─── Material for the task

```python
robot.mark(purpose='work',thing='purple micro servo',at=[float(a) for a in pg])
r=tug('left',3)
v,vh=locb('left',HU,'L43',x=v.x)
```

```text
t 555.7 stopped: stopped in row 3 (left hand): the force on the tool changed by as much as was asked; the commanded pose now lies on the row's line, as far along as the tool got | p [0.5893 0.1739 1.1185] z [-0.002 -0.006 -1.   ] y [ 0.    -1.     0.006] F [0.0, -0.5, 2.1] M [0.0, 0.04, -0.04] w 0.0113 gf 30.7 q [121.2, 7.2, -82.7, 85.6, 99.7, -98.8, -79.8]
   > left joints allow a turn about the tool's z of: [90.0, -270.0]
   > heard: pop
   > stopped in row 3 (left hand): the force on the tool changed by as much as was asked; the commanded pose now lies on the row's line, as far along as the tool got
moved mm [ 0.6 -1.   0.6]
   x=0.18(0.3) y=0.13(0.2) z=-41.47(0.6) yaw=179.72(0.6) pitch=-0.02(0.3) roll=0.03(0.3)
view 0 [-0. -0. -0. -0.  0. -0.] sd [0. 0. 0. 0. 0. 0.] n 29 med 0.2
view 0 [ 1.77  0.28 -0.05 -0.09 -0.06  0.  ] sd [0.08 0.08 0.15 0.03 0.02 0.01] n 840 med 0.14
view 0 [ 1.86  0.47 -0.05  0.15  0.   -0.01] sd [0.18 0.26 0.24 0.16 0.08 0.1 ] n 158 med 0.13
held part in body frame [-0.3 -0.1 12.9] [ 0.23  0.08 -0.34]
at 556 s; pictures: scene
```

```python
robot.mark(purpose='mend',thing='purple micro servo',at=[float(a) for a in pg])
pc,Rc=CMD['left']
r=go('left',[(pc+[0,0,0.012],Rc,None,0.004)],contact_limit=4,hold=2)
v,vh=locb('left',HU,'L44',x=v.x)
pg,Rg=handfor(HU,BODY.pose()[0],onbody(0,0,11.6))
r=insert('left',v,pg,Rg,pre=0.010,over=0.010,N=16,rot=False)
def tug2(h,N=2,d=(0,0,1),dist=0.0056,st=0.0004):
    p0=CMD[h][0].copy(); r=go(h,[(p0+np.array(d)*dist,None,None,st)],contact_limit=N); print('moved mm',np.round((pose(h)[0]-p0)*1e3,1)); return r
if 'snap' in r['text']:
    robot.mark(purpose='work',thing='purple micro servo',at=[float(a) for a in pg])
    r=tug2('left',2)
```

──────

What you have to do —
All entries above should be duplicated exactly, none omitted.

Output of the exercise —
```python
robot.mark(purpose='work',thing='purple micro servo',at=[float(a) for a in pg])
r=tug('left',3)
v,vh=locb('left',HU,'L43',x=v.x)
```

```text
t 555.7 stopped: stopped in row 3 (left hand): the force on the tool changed by as much as was asked; the commanded pose now lies on the row's line, as far along as the tool got | p [0.5893 0.1739 1.1185] z [-0.002 -0.006 -1.   ] y [ 0.    -1.     0.006] F [0.0, -0.5, 2.1] M [0.0, 0.04, -0.04] w 0.0113 gf 30.7 q [121.2, 7.2, -82.7, 85.6, 99.7, -98.8, -79.8]
   > left joints allow a turn about the tool's z of: [90.0, -270.0]
   > heard: pop
   > stopped in row 3 (left hand): the force on the tool changed by as much as was asked; the commanded pose now lies on the row's line, as far along as the tool got
moved mm [ 0.6 -1.   0.6]
   x=0.18(0.3) y=0.13(0.2) z=-41.47(0.6) yaw=179.72(0.6) pitch=-0.02(0.3) roll=0.03(0.3)
view 0 [-0. -0. -0. -0.  0. -0.] sd [0. 0. 0. 0. 0. 0.] n 29 med 0.2
view 0 [ 1.77  0.28 -0.05 -0.09 -0.06  0.  ] sd [0.08 0.08 0.15 0.03 0.02 0.01] n 840 med 0.14
view 0 [ 1.86  0.47 -0.05  0.15  0.   -0.01] sd [0.18 0.26 0.24 0.16 0.08 0.1 ] n 158 med 0.13
held part in body frame [-0.3 -0.1 12.9] [ 0.23  0.08 -0.34]
at 556 s; pictures: scene
```

```python
robot.mark(purpose='mend',thing='purple micro servo',at=[float(a) for a in pg])
pc,Rc=CMD['left']
r=go('left',[(pc+[0,0,0.012],Rc,None,0.004)],contact_limit=4,hold=2)
v,vh=locb('left',HU,'L44',x=v.x)
pg,Rg=handfor(HU,BODY.pose()[0],onbody(0,0,11.6))
r=insert('left',v,pg,Rg,pre=0.010,over=0.010,N=16,rot=False)
def tug2(h,N=2,d=(0,0,1),dist=0.0056,st=0.0004):
    p0=CMD[h][0].copy(); r=go(h,[(p0+np.array(d)*dist,None,None,st)],contact_limit=N); print('moved mm',np.round((pose(h)[0]-p0)*1e3,1)); return r
if 'snap' in r['text']:
    robot.mark(purpose='work',thing='purple micro servo',at=[float(a) for a in pg])
    r=tug2('left',2)
```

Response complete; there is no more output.